Ainsi l'Europe serait finie, victime de trente ans de laxisme financier, hypnotisée par un rêve impossible, celui de construire un modèle politique, social et économique commun aux nations du Vieux Continent. En fait l'Europe n'aurait été et ne serait, selon l'expression de Bismarck, qu'une "construction géographique", en aucun cas une réalité politique. Cette thèse est désormais dominante aux Etats-Unis, sous la plume des meilleurs commentateurs, et elle gagne du terrain en Europe même. Il faut dire que les faits sont là : la Grèce s'achemine lentement mais sûrement vers un défaut (d'ailleurs, serait-il pire pour le pays que les nouvelles mesures d'austérité annoncées par le gouvernement ?) ; l'Italie vient de subir une dégradation de sa notation, malgré un plan d'austérité de 54 milliards d'euros voté le 14 septembre dernier par le Parlement et malgré le fait que la Commission européenne, par les voies les plus officielles, ait jugé que ce plan était de nature à conduire l'Italie vers un excédent primaire du budget dès 2013...

Aussi préoccupante que soit la situation financière d'une partie des pays européens, aussi fondées que soient les analyses de ceux qui pointent ses faiblesses et ses manquements, est-ce suffisant pour rayer d'un trait de plume ce que l'Union européenne aura accompli depuis ses origines ? C'est une question qui mérite d'être posée à l'heure où elle connaît la crise la plus grave de son histoire.

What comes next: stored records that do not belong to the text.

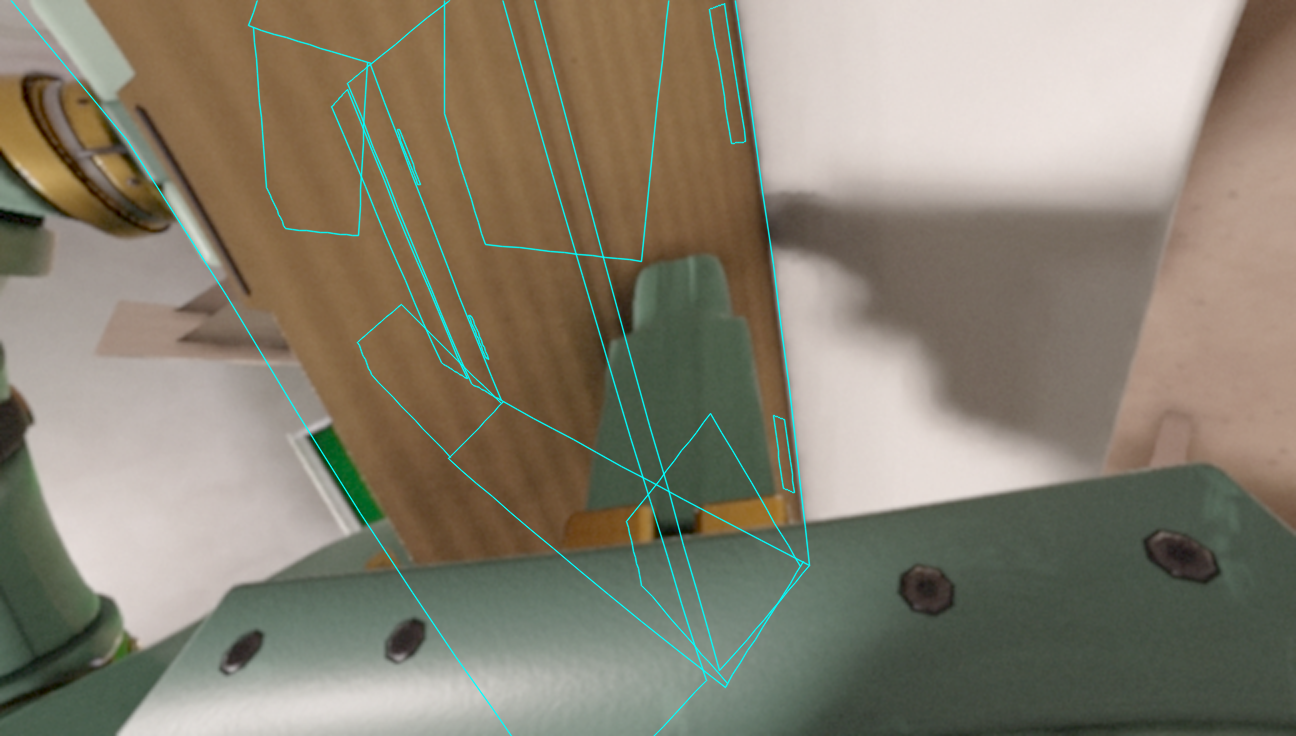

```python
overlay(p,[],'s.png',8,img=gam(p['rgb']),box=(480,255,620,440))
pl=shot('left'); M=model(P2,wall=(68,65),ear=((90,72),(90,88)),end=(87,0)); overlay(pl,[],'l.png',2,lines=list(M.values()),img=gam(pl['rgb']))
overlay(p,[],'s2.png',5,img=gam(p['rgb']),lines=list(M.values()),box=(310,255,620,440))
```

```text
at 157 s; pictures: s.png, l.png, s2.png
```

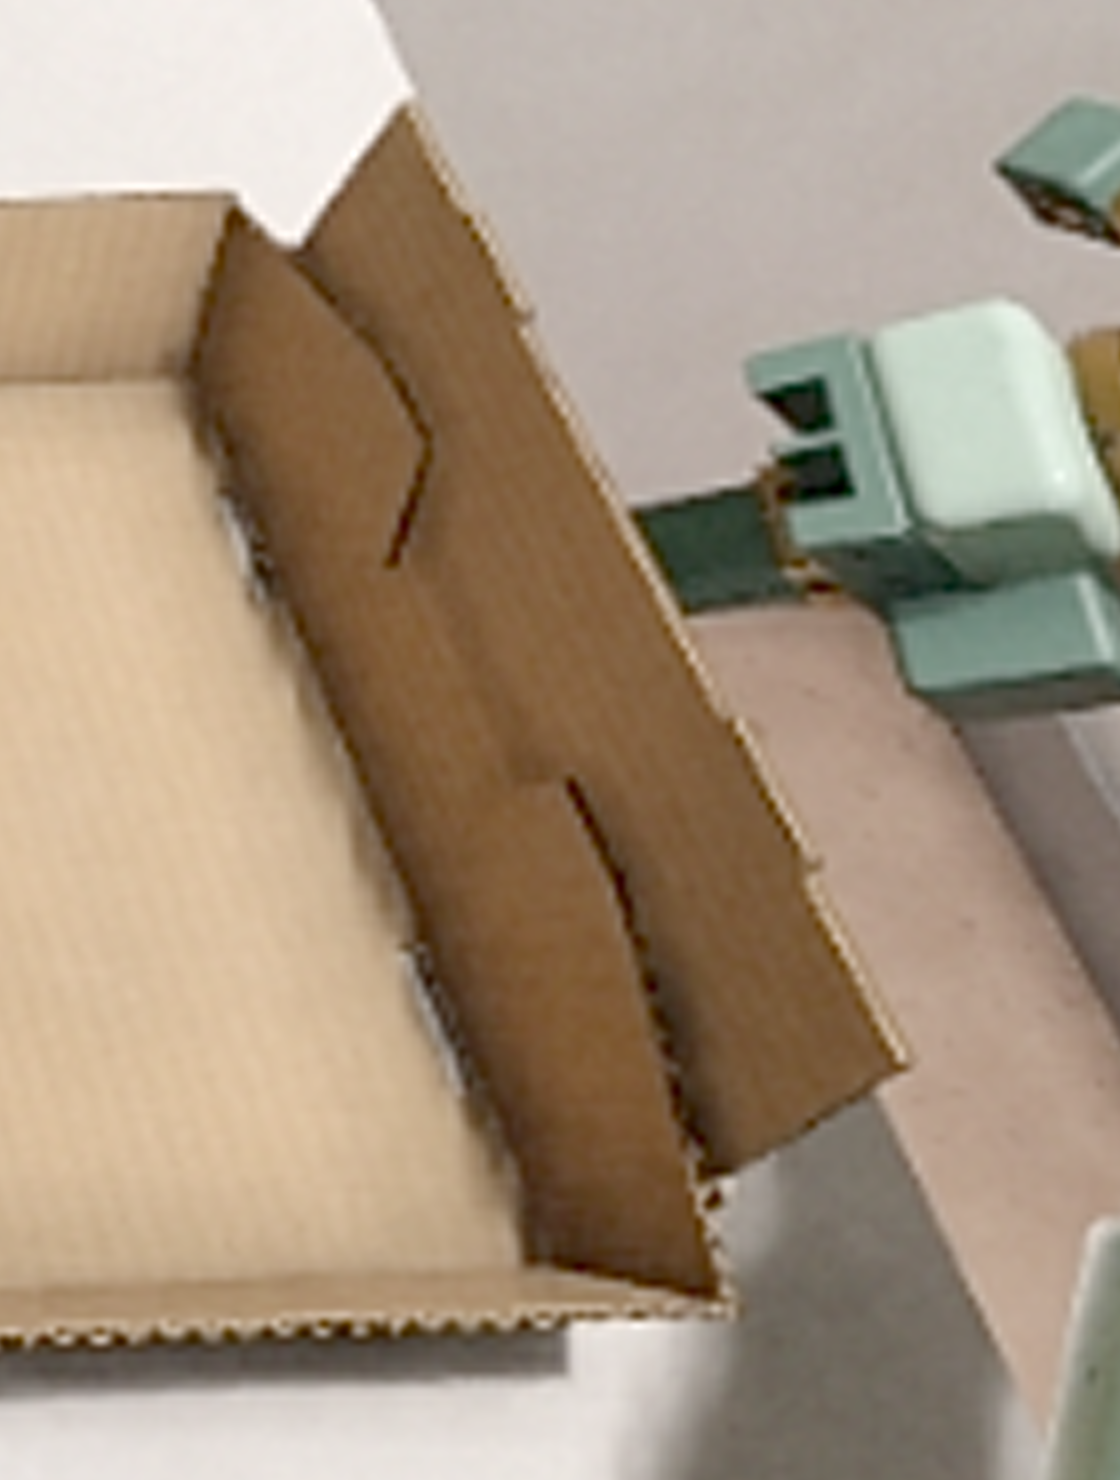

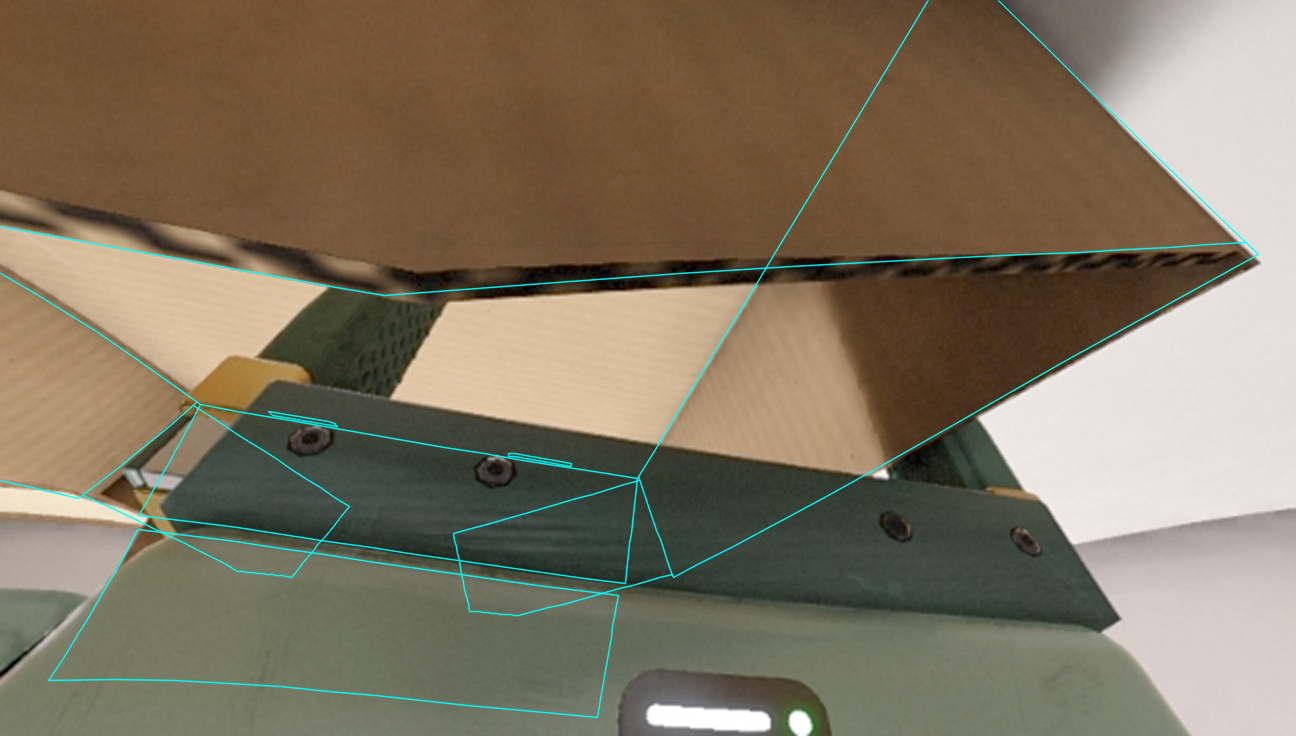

Les Américains ne peuvent pas comprendre qu'une Union de nations, de langues et de cultures différentes puisse constituer une réalité politique concrète, dotée d'instruments d'exercice de souveraineté communs, comme une monnaie ou une banque centrale uniques. Ils n'ont pas cette expérience. Mais avant de condamner l'Union européenne à la disparition, interrogeons-nous sur le monde d'après. Soyons certains que vingt-sept pays rendus à leur destin, à leur monnaie, à leur modèle social propres seront en position de préserver leur existence, sans conflits graves, dans la recomposition du monde, face à la Chine et aux Etats-Unis, mais aussi à la Russie ou à l'Inde. Et si nous n'en sommes pas sûrs, alors cela vaut la peine de travailler encore un peu sur des voies de sortie communes, par le haut de préférence.